Cheryl Smith and Jack Baumgarten practice the rumba.

Taking the first step(s)

Ballroom dancing used to be an activity that appealed to those in their sunset years. Television has changed that.

" 'Dancing With the Stars' has brought out the young people," says Cori Grimm, lead dance instructor and manager of The Evergreen Ballroom in Medford.

"Most people who used to start ballroom dancing were in their 50s, their kids had moved out and they were looking for a way to connect, meet people. Now we have a big group of teens — even younger — who are showing up," adds Grimm.

Located at 6088 Crater Lake Ave., The Evergreen Ballroom is open Monday through Saturday for a variety of dance lessons — ballroom and otherwise.

Beginning classes are an hour long and usually meet for three consecutive weeks. A different dance style begins during the following cycle. Ballroom dancing describes a group of lead-follow partner dancing with well-defined steps. They fall into two categories: European-North American and Latin.

Rumba, cha cha, salsa and (Argentine) tango are the most popular Latin ballroom styles. Waltz, fox trot, nightclub two-step and (East Coast) swing constitute the most popular European-North American styles.

The main dance studio at Evergreen is more than 100 feet long, with gleaming maple floors. The subfloor has springs for shock absorption, making dancing easier on the joints. The room is brightly lit, and floor-to-ceiling mirrors allow dancers to watch themselves as they progress.

On a Wednesday night in December, Grimm demonstrates the rumba's box step to 14 beginning students. Over and over, she reinforces the infectious rhythm: quick-quick-slow, quick-quick-slow.

"Just like playing the piano, if you want to learn something, you have to do it slowly and accurately, then you speed it up, speed it up, until you don't have to think "… You have to get the footwork in muscle memory before you get up to speed, which means repeat, repeat," says Grimm.

The rumba, says Grimm, is a good starter dance step. It's slow and uncomplicated.

"I'd like to master it, then move on to salsa and swing — they have great music and a great beat," says Kerry Gordon, who drives from Grants Pass for the weekly lessons.

The class format features a demonstration by the instructor, then several songs for practice. After each song, partners rotate.

"Rotating partners is an added benefit: You get to see the styles of others, especially the ones who have more experience," says Gordon.

Many dancers have so much fun, they continue with intermediate-level classes and even go on to performing.

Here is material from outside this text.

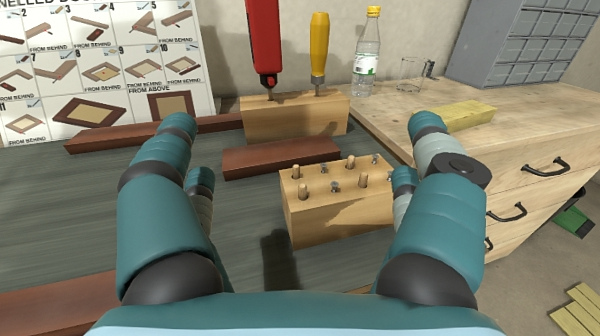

"I have been coming here (The Evergreen Ballroom) for about four years. I'd become a widow and my girlfriend dragged me here," says Dale Everson, a Medford resident.

Everson had previous experience in ballet and jazz dancing, but no partner dancing. She had ballroom dancing in the back of her mind for years.

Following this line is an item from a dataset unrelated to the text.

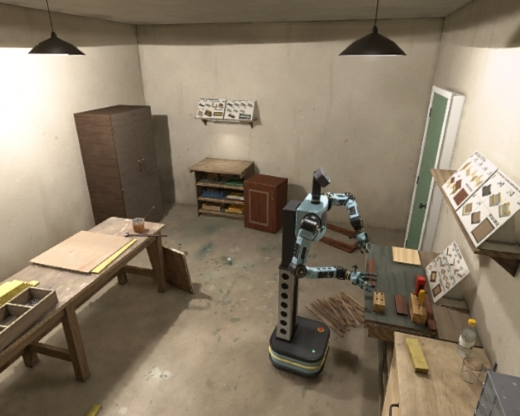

"I first got interested while watching Gene Kelly in 'Singin' in the Rain.' Now I've performed with the local Rogue Valley Dancing With the Stars "… I did a very sultry rumba with my partner who hadn't danced a lick, and we got two second-place trophies," says Everson.

The hardest part for most people, says Grimm, is taking the first step. It's something she says is particularly difficult for men.

"If you're a man, you're supposed to know how to do things, and you come out here and do something you've never done in your life, and that's scary in front of a whole bunch of people, especially when other people in the class have done it before."

One way of getting around that is to take a private lesson with a partner before the main lesson. The private lesson offers a chance to dance with an expert — the instructor — and catch up to the others.

Once you learn those moves, the key to successful ballroom dancing is persistence.

"Most people just give up, and that's the problem," says Grimm. "If they would keep going, they would get it."